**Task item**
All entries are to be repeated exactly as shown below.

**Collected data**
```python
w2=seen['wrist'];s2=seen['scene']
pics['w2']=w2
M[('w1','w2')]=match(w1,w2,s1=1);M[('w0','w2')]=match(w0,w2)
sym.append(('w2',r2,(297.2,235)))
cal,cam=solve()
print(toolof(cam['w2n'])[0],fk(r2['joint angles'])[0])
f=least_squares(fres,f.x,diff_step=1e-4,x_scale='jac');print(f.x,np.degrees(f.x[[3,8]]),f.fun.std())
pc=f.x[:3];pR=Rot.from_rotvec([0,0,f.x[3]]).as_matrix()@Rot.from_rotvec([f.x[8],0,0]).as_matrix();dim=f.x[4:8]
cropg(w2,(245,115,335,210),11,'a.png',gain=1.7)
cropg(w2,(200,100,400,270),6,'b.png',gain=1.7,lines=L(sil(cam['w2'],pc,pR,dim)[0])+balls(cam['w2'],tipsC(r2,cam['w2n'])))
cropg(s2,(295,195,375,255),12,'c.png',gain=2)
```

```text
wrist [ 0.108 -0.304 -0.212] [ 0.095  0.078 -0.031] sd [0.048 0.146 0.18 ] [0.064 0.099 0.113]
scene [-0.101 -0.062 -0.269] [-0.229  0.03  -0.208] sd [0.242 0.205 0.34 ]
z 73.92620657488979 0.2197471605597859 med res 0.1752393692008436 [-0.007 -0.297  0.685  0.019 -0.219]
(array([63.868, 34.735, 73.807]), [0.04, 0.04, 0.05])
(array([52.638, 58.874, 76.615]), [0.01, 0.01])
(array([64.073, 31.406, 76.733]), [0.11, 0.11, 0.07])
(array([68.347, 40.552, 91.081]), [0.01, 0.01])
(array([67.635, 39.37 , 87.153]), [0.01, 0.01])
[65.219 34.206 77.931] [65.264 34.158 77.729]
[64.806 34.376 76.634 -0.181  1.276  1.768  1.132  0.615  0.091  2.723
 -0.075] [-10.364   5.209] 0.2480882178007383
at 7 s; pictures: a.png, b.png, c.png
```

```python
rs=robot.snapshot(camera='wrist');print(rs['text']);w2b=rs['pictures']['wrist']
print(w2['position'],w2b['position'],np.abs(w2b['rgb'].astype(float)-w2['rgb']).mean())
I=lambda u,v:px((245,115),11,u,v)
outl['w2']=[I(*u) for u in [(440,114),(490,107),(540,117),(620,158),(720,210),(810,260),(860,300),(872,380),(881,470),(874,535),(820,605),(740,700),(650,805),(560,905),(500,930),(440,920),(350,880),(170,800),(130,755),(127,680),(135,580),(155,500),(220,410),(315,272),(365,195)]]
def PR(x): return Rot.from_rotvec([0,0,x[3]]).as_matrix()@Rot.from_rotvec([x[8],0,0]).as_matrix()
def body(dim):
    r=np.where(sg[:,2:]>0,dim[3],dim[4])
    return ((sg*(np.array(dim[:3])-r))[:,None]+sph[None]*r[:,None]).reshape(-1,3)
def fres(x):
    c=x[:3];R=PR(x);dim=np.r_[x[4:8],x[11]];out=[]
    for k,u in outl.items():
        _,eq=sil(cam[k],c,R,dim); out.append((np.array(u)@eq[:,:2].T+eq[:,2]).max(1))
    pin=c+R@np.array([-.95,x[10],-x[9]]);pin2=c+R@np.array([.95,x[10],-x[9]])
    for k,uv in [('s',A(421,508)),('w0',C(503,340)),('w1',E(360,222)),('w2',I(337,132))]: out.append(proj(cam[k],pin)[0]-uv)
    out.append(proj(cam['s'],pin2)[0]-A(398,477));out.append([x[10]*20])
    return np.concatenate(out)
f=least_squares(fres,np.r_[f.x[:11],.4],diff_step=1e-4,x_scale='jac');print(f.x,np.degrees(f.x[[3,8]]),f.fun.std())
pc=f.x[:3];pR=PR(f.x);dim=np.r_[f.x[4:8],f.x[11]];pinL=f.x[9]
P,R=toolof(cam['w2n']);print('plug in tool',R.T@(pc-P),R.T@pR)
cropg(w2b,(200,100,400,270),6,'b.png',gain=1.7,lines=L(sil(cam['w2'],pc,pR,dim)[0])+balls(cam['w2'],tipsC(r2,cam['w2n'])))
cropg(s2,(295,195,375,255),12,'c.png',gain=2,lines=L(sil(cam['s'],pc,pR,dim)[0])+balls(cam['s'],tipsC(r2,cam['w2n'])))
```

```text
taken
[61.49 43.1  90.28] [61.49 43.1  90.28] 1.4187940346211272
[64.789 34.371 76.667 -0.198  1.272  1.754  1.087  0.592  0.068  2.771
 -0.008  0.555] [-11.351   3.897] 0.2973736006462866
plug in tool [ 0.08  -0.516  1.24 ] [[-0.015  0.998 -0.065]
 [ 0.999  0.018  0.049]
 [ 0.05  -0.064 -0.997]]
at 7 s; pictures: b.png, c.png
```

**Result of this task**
```python
w2=seen['wrist'];s2=seen['scene']
pics['w2']=w2
M[('w1','w2')]=match(w1,w2,s1=1);M[('w0','w2')]=match(w0,w2)
sym.append(('w2',r2,(297.2,235)))
cal,cam=solve()
print(toolof(cam['w2n'])[0],fk(r2['joint angles'])[0])
f=least_squares(fres,f.x,diff_step=1e-4,x_scale='jac');print(f.x,np.degrees(f.x[[3,8]]),f.fun.std())
pc=f.x[:3];pR=Rot.from_rotvec([0,0,f.x[3]]).as_matrix()@Rot.from_rotvec([f.x[8],0,0]).as_matrix();dim=f.x[4:8]
cropg(w2,(245,115,335,210),11,'a.png',gain=1.7)
cropg(w2,(200,100,400,270),6,'b.png',gain=1.7,lines=L(sil(cam['w2'],pc,pR,dim)[0])+balls(cam['w2'],tipsC(r2,cam['w2n'])))
cropg(s2,(295,195,375,255),12,'c.png',gain=2)
```

```text
wrist [ 0.108 -0.304 -0.212] [ 0.095  0.078 -0.031] sd [0.048 0.146 0.18 ] [0.064 0.099 0.113]
scene [-0.101 -0.062 -0.269] [-0.229  0.03  -0.208] sd [0.242 0.205 0.34 ]
z 73.92620657488979 0.2197471605597859 med res 0.1752393692008436 [-0.007 -0.297  0.685  0.019 -0.219]
(array([63.868, 34.735, 73.807]), [0.04, 0.04, 0.05])
(array([52.638, 58.874, 76.615]), [0.01, 0.01])
(array([64.073, 31.406, 76.733]), [0.11, 0.11, 0.07])
(array([68.347, 40.552, 91.081]), [0.01, 0.01])
(array([67.635, 39.37 , 87.153]), [0.01, 0.01])
[65.219 34.206 77.931] [65.264 34.158 77.729]
[64.806 34.376 76.634 -0.181  1.276  1.768  1.132  0.615  0.091  2.723
 -0.075] [-10.364   5.209] 0.2480882178007383
at 7 s; pictures: a.png, b.png, c.png
```

```python
rs=robot.snapshot(camera='wrist');print(rs['text']);w2b=rs['pictures']['wrist']
print(w2['position'],w2b['position'],np.abs(w2b['rgb'].astype(float)-w2['rgb']).mean())
I=lambda u,v:px((245,115),11,u,v)
outl['w2']=[I(*u) for u in [(440,114),(490,107),(540,117),(620,158),(720,210),(810,260),(860,300),(872,380),(881,470),(874,535),(820,605),(740,700),(650,805),(560,905),(500,930),(440,920),(350,880),(170,800),(130,755),(127,680),(135,580),(155,500),(220,410),(315,272),(365,195)]]
def PR(x): return Rot.from_rotvec([0,0,x[3]]).as_matrix()@Rot.from_rotvec([x[8],0,0]).as_matrix()
def body(dim):
    r=np.where(sg[:,2:]>0,dim[3],dim[4])
    return ((sg*(np.array(dim[:3])-r))[:,None]+sph[None]*r[:,None]).reshape(-1,3)
def fres(x):
    c=x[:3];R=PR(x);dim=np.r_[x[4:8],x[11]];out=[]
    for k,u in outl.items():
        _,eq=sil(cam[k],c,R,dim); out.append((np.array(u)@eq[:,:2].T+eq[:,2]).max(1))
    pin=c+R@np.array([-.95,x[10],-x[9]]);pin2=c+R@np.array([.95,x[10],-x[9]])
    for k,uv in [('s',A(421,508)),('w0',C(503,340)),('w1',E(360,222)),('w2',I(337,132))]: out.append(proj(cam[k],pin)[0]-uv)
    out.append(proj(cam['s'],pin2)[0]-A(398,477));out.append([x[10]*20])
    return np.concatenate(out)
f=least_squares(fres,np.r_[f.x[:11],.4],diff_step=1e-4,x_scale='jac');print(f.x,np.degrees(f.x[[3,8]]),f.fun.std())
pc=f.x[:3];pR=PR(f.x);dim=np.r_[f.x[4:8],f.x[11]];pinL=f.x[9]
P,R=toolof(cam['w2n']);print('plug in tool',R.T@(pc-P),R.T@pR)
cropg(w2b,(200,100,400,270),6,'b.png',gain=1.7,lines=L(sil(cam['w2'],pc,pR,dim)[0])+balls(cam['w2'],tipsC(r2,cam['w2n'])))
cropg(s2,(295,195,375,255),12,'c.png',gain=2,lines=L(sil(cam['s'],pc,pR,dim)[0])+balls(cam['s'],tipsC(r2,cam['w2n'])))
```

```text
taken
[61.49 43.1  90.28] [61.49 43.1  90.28] 1.4187940346211272
[64.789 34.371 76.667 -0.198  1.272  1.754  1.087  0.592  0.068  2.771
 -0.008  0.555] [-11.351   3.897] 0.2973736006462866
plug in tool [ 0.08  -0.516  1.24 ] [[-0.015  0.998 -0.065]
 [ 0.999  0.018  0.049]
 [ 0.05  -0.064 -0.997]]
at 7 s; pictures: b.png, c.png
```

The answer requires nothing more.